Given China's political system, a big impediment to this new thinking is local government, whose officials have been conditioned to privilege economic growth as the singular criterion of success and hence the sole bellwether of their careers. Senior officials must come to realize that they will be evaluated - promoted or demoted - based on diverse criteria, primarily people's satisfaction, not GDP.

On political reform, I'm watching for enhancements of China's emerging supervisory system that increasingly oversees state organs and civil servants. For example, just prior to the two sessions, new supervisory commissions in three localities - Beijing and the provinces of Shanxi and Zhejiang - had their leadership elected by local legislatures, a milestone in the long journey to curb corruption and curtail illicit behavior.

On social concerns, I'm looking to see which issues generate the most heat, the most passionate pleas from grassroots delegates. Although two session communications are usually predictable, sometimes there are issues that rise above the expected. For the past few years, environmental pollution has been hot, triggered no doubt by the noxious air in Beijing. Which social issue, if any, will stand out this year?

How will delegates react to the draft general provisions of civil law, the first step in establishing a civil code? How to enact a tough, new law to tax polluters, particularly heavy industry?

On senior personnel - which often is what captures attention - there are two features to follow. First, obviously, are the appointments. The new heads of the National Development and Reform Commission (the top economic planning agency) and the Ministry of Commerce, both come from within their organizations and both worked under President Xi in past years, in Fujian and Zhejiang provinces respectively.

Second, senior leaders are stressing the so-called "key minorities", the small group of officials at provincial and ministerial level who have significant power and responsibilities. This was exemplified, right before the two sessions, when the CPC Central Commission for Discipline Inspection, China's top disciplinary body, announced very publicly that it had uncovered serious problems during inspections of four provincial-level regions, naming both the regions and the problems: weakening of Party leadership, promotion of corrupt officials, violations of frugality rules, and alarming space for corruption at state-owned enterprises and other sectors.

How visible will these disciplinary actions be at the two sessions? Will they be discussed openly? Will further disciplinary action be taken? What or who will be the targets? And what will be the impact on delegates?

On international affairs, which traditionally have not been emphasized during the two sessions, will China's increasing engagement globally yield a greater emphasis? President Xi's Belt and Road Initiative is especially relevant, with a summit of heads of states of Belt and Road countries coming in May. Moreover, given the new US president, will the potential volatility of China-US relations, particularly with respect to trade and sovereignty (for example, the South China Sea), command more attention this year?

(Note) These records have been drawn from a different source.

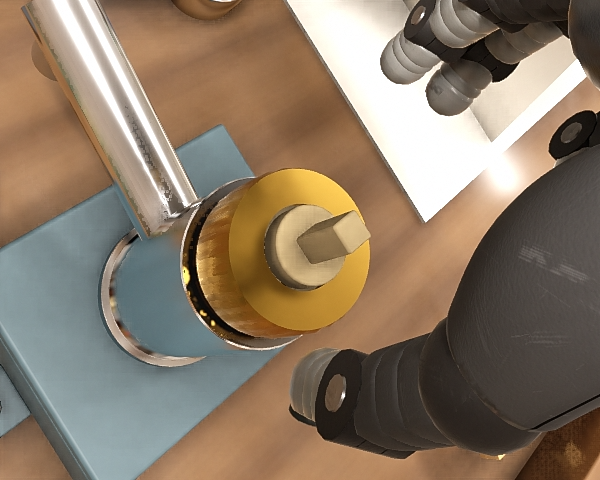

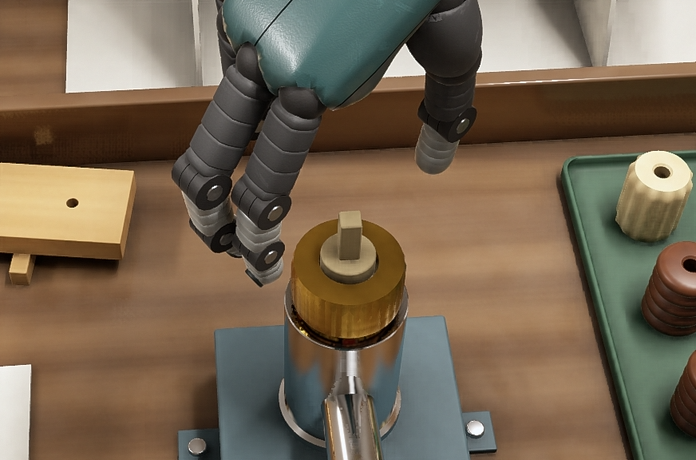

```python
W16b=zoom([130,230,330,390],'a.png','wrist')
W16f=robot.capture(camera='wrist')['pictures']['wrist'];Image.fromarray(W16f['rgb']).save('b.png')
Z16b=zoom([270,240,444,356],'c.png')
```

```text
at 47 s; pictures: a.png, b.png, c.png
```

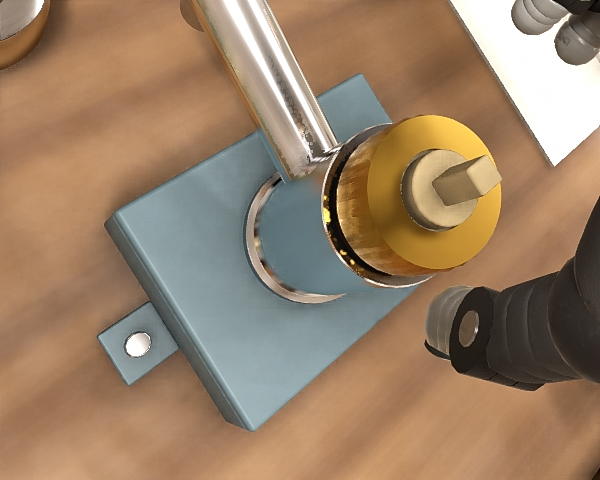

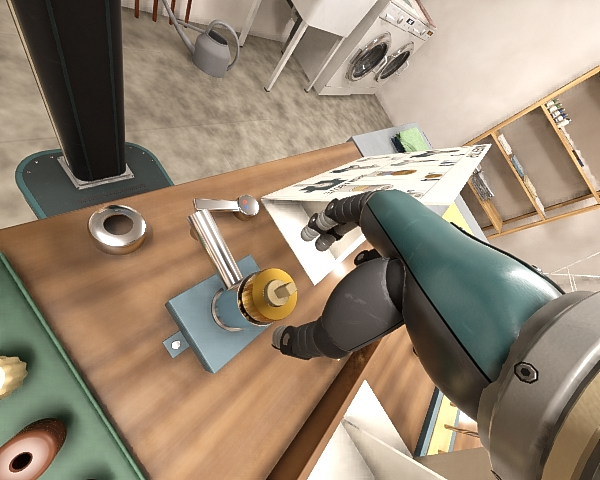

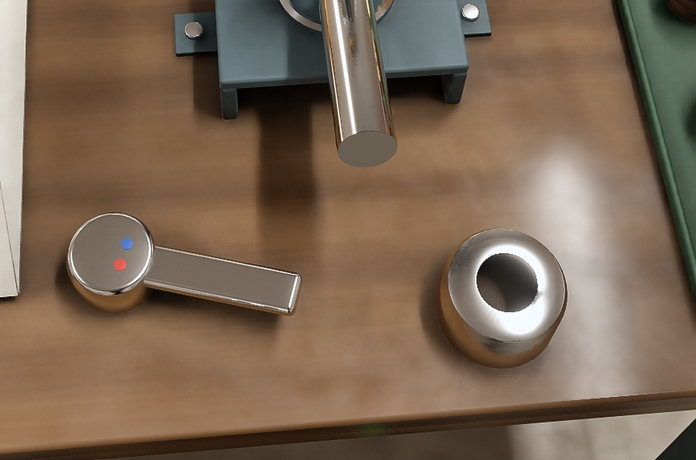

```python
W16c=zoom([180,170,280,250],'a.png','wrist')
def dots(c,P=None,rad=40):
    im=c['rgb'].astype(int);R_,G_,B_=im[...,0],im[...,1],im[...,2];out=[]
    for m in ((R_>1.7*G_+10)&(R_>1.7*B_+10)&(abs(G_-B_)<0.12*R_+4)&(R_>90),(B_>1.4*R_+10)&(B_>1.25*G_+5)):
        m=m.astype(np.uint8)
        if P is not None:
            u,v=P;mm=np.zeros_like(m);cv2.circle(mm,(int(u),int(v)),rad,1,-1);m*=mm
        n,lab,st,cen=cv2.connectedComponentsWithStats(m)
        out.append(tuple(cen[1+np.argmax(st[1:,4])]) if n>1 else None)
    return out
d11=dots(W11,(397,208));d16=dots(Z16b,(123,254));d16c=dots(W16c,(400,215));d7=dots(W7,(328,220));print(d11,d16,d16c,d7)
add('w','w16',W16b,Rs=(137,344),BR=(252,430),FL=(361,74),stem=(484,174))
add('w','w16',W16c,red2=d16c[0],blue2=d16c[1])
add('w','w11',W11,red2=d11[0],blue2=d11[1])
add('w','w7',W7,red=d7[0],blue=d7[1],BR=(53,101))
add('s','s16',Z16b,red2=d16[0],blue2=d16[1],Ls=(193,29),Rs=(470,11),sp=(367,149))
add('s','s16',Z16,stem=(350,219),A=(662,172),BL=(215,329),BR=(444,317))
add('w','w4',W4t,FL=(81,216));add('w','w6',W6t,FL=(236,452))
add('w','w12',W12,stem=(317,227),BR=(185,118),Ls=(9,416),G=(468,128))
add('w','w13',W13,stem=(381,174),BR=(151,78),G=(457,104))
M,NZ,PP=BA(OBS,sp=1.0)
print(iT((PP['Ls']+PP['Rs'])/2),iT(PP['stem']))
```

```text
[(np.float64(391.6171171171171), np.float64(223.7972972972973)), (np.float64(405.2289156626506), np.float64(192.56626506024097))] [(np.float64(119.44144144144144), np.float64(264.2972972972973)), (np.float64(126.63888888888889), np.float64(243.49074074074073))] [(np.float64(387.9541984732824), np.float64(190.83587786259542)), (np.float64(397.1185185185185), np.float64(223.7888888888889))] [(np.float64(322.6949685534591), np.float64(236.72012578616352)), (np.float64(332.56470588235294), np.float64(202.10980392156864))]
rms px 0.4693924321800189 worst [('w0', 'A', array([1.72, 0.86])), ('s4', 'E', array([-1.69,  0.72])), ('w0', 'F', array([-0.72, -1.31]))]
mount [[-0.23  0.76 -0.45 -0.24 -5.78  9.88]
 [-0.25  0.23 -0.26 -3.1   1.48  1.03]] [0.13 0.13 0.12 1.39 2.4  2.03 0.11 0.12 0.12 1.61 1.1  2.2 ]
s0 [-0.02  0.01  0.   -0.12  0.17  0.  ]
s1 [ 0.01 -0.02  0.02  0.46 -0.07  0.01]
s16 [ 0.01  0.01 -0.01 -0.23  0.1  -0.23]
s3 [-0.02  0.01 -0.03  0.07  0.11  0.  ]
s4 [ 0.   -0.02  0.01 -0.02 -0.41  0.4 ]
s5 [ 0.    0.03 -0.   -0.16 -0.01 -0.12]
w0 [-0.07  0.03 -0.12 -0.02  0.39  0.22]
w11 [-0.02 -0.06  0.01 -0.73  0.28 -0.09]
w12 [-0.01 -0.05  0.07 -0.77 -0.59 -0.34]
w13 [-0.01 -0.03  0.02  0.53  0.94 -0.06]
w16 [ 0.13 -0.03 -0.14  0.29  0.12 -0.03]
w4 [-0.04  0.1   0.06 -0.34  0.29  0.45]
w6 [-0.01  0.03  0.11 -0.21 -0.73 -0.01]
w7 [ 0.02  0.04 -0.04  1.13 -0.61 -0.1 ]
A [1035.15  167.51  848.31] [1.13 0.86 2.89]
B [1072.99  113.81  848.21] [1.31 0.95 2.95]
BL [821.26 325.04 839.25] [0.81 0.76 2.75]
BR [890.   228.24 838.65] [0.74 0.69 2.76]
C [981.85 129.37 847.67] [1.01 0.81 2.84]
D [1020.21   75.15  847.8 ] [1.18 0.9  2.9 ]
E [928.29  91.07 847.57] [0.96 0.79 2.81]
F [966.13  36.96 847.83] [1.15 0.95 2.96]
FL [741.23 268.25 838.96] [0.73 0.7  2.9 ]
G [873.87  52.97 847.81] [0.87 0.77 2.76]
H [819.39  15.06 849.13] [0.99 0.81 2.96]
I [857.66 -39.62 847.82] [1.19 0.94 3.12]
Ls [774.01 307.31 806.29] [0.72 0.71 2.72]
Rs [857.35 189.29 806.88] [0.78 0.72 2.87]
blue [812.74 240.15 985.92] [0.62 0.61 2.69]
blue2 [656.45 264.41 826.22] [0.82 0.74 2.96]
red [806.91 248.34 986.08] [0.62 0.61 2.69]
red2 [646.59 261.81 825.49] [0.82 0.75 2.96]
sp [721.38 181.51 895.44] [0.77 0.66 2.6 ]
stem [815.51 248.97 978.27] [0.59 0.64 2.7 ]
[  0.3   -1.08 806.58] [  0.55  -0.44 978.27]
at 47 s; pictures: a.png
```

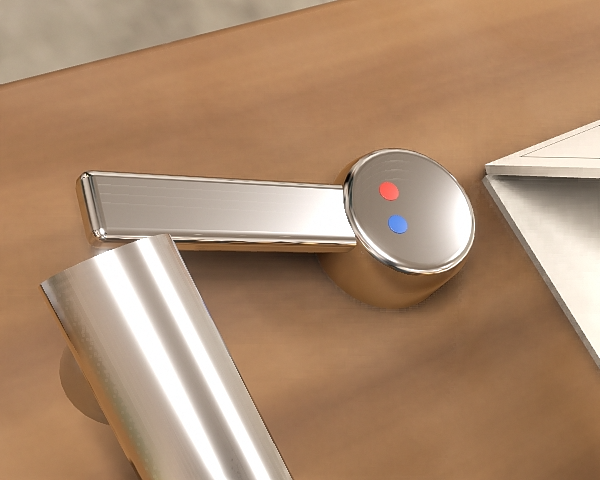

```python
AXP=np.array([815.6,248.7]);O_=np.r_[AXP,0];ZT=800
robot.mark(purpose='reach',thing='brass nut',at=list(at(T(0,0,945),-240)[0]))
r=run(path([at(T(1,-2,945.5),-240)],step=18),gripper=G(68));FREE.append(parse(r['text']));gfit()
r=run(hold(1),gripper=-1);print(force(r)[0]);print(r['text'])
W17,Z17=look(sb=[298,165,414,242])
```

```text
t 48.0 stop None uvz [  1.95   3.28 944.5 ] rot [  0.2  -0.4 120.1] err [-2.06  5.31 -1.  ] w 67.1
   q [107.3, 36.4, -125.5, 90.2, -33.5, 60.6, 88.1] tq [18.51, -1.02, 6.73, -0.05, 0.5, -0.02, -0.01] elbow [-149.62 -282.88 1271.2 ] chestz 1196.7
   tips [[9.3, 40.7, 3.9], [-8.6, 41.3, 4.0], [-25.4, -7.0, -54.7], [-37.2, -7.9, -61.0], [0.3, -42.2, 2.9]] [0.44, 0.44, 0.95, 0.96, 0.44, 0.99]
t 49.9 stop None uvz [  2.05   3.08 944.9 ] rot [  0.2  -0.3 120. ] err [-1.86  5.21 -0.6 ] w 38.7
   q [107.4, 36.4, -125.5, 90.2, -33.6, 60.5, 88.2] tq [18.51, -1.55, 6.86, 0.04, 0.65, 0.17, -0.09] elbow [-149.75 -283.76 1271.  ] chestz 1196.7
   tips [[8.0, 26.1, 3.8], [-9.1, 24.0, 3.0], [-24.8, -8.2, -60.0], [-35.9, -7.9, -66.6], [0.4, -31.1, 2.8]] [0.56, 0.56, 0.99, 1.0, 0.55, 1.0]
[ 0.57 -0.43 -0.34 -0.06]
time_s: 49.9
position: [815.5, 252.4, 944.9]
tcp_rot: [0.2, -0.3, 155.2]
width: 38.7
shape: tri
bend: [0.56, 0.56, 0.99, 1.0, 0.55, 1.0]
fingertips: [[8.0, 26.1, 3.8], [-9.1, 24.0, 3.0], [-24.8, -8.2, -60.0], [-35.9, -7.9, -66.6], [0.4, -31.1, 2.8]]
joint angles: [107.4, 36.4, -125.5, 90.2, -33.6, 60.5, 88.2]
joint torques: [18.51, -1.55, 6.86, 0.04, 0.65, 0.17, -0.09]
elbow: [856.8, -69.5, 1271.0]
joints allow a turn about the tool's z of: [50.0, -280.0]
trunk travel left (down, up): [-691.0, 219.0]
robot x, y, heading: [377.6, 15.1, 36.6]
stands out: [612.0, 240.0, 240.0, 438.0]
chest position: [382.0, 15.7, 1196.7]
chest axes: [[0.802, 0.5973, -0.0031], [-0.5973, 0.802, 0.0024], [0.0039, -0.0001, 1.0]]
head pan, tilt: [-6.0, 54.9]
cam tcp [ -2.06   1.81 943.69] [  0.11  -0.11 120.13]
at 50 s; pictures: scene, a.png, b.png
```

Finally, we cannot watch this year's two sessions without seeing on the political horizon the force of the 19th CPC National Congress, which will be in held toward the end of the year. Convened every five years, the CPC National Congress sets leadership and policies for the ensuing five years (and beyond), and in the runup period, which we are now in, officials position their work and themselves as they deem personally optimal. To watch this year's two sessions perceptively is to view it through the lens of the forthcoming 19th CPC National Congress. We have a crucial year.

The author is a public intellectual, political/economics commentator, and international corporate strategist. He is the host of Closer To China with R.L. Kuhn on China Global Television Network, produced by Adam Zhu.

The views do not necessarily reflect those of China Daily.